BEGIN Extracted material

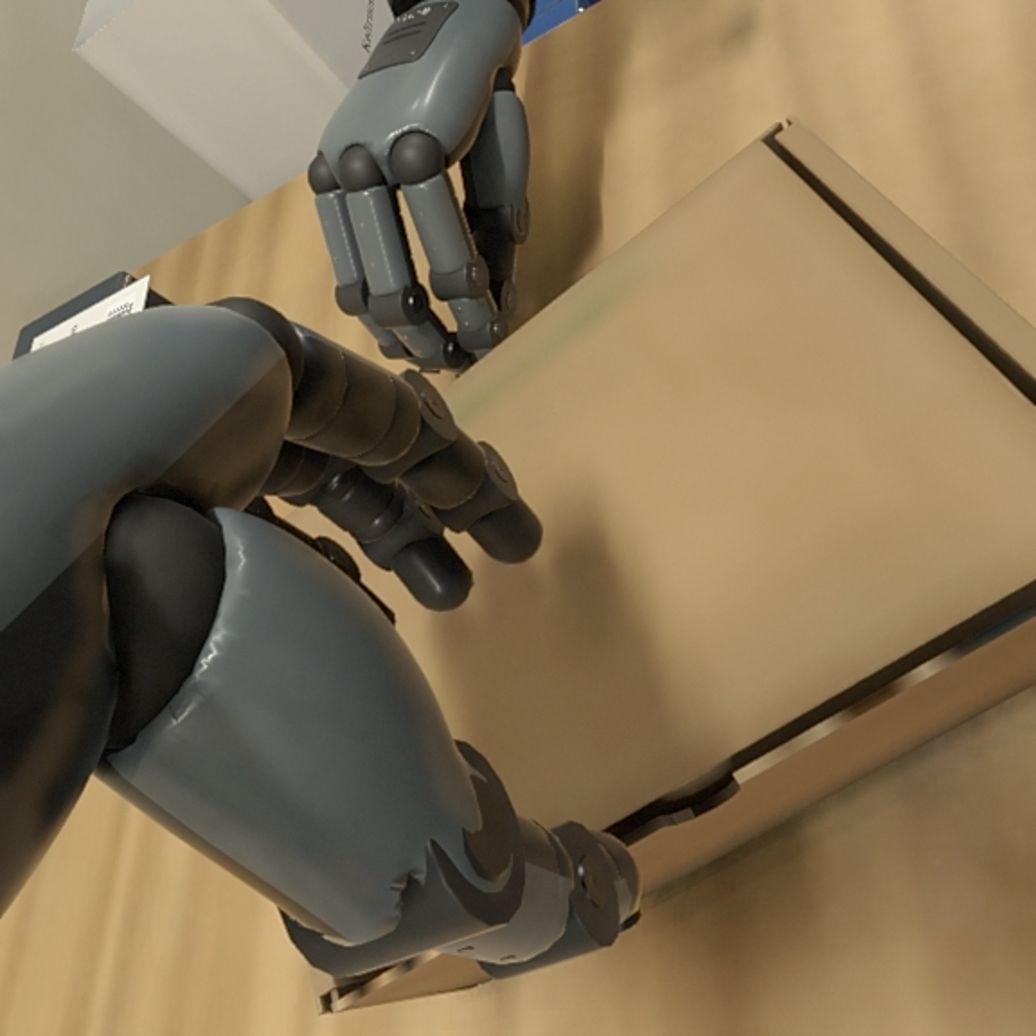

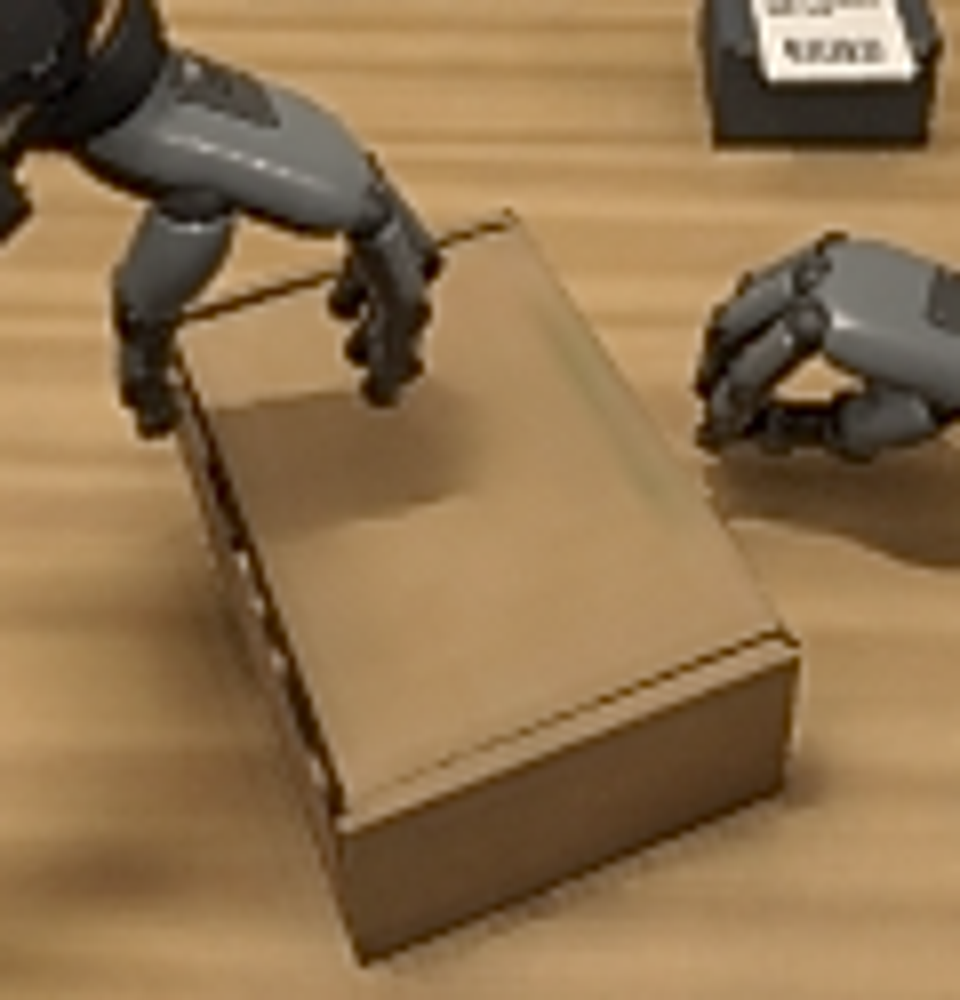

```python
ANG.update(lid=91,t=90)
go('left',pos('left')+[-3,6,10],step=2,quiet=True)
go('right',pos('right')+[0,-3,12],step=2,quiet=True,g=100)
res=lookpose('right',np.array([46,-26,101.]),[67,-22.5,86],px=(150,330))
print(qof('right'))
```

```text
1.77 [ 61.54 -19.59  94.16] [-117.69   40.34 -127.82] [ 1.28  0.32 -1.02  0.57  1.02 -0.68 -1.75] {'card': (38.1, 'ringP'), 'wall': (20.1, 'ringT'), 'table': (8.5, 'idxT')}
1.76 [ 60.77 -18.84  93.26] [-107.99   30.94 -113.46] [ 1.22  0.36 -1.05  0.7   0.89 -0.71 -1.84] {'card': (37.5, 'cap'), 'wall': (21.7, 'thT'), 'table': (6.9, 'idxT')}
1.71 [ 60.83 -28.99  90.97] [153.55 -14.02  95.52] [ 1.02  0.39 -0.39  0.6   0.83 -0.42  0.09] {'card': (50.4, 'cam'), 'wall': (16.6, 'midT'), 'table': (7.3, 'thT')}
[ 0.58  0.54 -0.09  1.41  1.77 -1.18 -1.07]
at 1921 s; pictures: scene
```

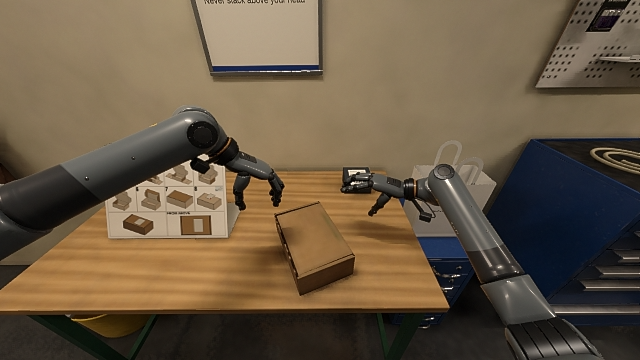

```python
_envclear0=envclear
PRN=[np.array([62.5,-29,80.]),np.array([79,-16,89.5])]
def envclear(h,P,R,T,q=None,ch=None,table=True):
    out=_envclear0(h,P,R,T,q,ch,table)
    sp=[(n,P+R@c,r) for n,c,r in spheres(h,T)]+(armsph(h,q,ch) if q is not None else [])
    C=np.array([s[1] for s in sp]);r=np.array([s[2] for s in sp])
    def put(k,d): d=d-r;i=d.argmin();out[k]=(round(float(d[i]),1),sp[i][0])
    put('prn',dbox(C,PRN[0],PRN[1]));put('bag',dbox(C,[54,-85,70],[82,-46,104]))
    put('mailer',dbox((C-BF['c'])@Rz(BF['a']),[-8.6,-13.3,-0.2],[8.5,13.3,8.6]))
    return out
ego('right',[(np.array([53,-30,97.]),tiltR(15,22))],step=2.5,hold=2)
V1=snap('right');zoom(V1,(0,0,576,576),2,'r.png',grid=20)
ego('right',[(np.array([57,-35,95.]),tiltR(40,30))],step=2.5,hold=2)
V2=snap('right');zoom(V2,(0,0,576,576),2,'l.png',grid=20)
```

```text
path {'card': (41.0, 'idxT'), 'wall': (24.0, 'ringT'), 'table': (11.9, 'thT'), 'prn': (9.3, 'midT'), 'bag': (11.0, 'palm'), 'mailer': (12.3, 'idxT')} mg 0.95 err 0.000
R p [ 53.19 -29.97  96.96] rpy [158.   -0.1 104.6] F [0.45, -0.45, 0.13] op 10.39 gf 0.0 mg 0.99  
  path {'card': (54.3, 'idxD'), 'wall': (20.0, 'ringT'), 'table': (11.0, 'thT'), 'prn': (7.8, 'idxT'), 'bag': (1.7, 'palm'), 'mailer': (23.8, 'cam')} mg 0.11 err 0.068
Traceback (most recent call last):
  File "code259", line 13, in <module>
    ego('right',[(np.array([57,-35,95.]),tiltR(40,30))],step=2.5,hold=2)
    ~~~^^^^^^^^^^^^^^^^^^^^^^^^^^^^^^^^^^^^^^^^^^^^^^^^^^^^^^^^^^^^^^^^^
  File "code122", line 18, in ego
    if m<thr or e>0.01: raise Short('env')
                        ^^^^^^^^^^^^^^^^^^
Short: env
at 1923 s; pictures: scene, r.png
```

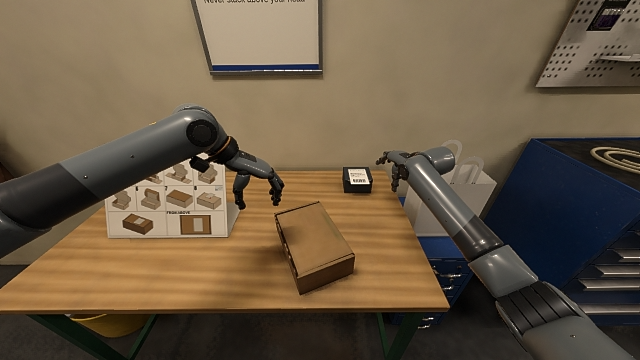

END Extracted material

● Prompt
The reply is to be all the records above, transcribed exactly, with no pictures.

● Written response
```python
ANG.update(lid=91,t=90)
go('left',pos('left')+[-3,6,10],step=2,quiet=True)
go('right',pos('right')+[0,-3,12],step=2,quiet=True,g=100)
res=lookpose('right',np.array([46,-26,101.]),[67,-22.5,86],px=(150,330))
print(qof('right'))
```

```text
1.77 [ 61.54 -19.59  94.16] [-117.69   40.34 -127.82] [ 1.28  0.32 -1.02  0.57  1.02 -0.68 -1.75] {'card': (38.1, 'ringP'), 'wall': (20.1, 'ringT'), 'table': (8.5, 'idxT')}
1.76 [ 60.77 -18.84  93.26] [-107.99   30.94 -113.46] [ 1.22  0.36 -1.05  0.7   0.89 -0.71 -1.84] {'card': (37.5, 'cap'), 'wall': (21.7, 'thT'), 'table': (6.9, 'idxT')}
1.71 [ 60.83 -28.99  90.97] [153.55 -14.02  95.52] [ 1.02  0.39 -0.39  0.6   0.83 -0.42  0.09] {'card': (50.4, 'cam'), 'wall': (16.6, 'midT'), 'table': (7.3, 'thT')}
[ 0.58  0.54 -0.09  1.41  1.77 -1.18 -1.07]
at 1921 s; pictures: scene
```


```python
_envclear0=envclear
PRN=[np.array([62.5,-29,80.]),np.array([79,-16,89.5])]
def envclear(h,P,R,T,q=None,ch=None,table=True):
    out=_envclear0(h,P,R,T,q,ch,table)
    sp=[(n,P+R@c,r) for n,c,r in spheres(h,T)]+(armsph(h,q,ch) if q is not None else [])
    C=np.array([s[1] for s in sp]);r=np.array([s[2] for s in sp])
    def put(k,d): d=d-r;i=d.argmin();out[k]=(round(float(d[i]),1),sp[i][0])
    put('prn',dbox(C,PRN[0],PRN[1]));put('bag',dbox(C,[54,-85,70],[82,-46,104]))
    put('mailer',dbox((C-BF['c'])@Rz(BF['a']),[-8.6,-13.3,-0.2],[8.5,13.3,8.6]))
    return out
ego('right',[(np.array([53,-30,97.]),tiltR(15,22))],step=2.5,hold=2)
V1=snap('right');zoom(V1,(0,0,576,576),2,'r.png',grid=20)
ego('right',[(np.array([57,-35,95.]),tiltR(40,30))],step=2.5,hold=2)
V2=snap('right');zoom(V2,(0,0,576,576),2,'l.png',grid=20)
```

```text
path {'card': (41.0, 'idxT'), 'wall': (24.0, 'ringT'), 'table': (11.9, 'thT'), 'prn': (9.3, 'midT'), 'bag': (11.0, 'palm'), 'mailer': (12.3, 'idxT')} mg 0.95 err 0.000
R p [ 53.19 -29.97  96.96] rpy [158.   -0.1 104.6] F [0.45, -0.45, 0.13] op 10.39 gf 0.0 mg 0.99  
  path {'card': (54.3, 'idxD'), 'wall': (20.0, 'ringT'), 'table': (11.0, 'thT'), 'prn': (7.8, 'idxT'), 'bag': (1.7, 'palm'), 'mailer': (23.8, 'cam')} mg 0.11 err 0.068
Traceback (most recent call last):
  File "code259", line 13, in <module>
    ego('right',[(np.array([57,-35,95.]),tiltR(40,30))],step=2.5,hold=2)
    ~~~^^^^^^^^^^^^^^^^^^^^^^^^^^^^^^^^^^^^^^^^^^^^^^^^^^^^^^^^^^^^^^^^^
  File "code122", line 18, in ego
    if m<thr or e>0.01: raise Short('env')
                        ^^^^^^^^^^^^^^^^^^
Short: env
at 1923 s; pictures: scene, r.png
```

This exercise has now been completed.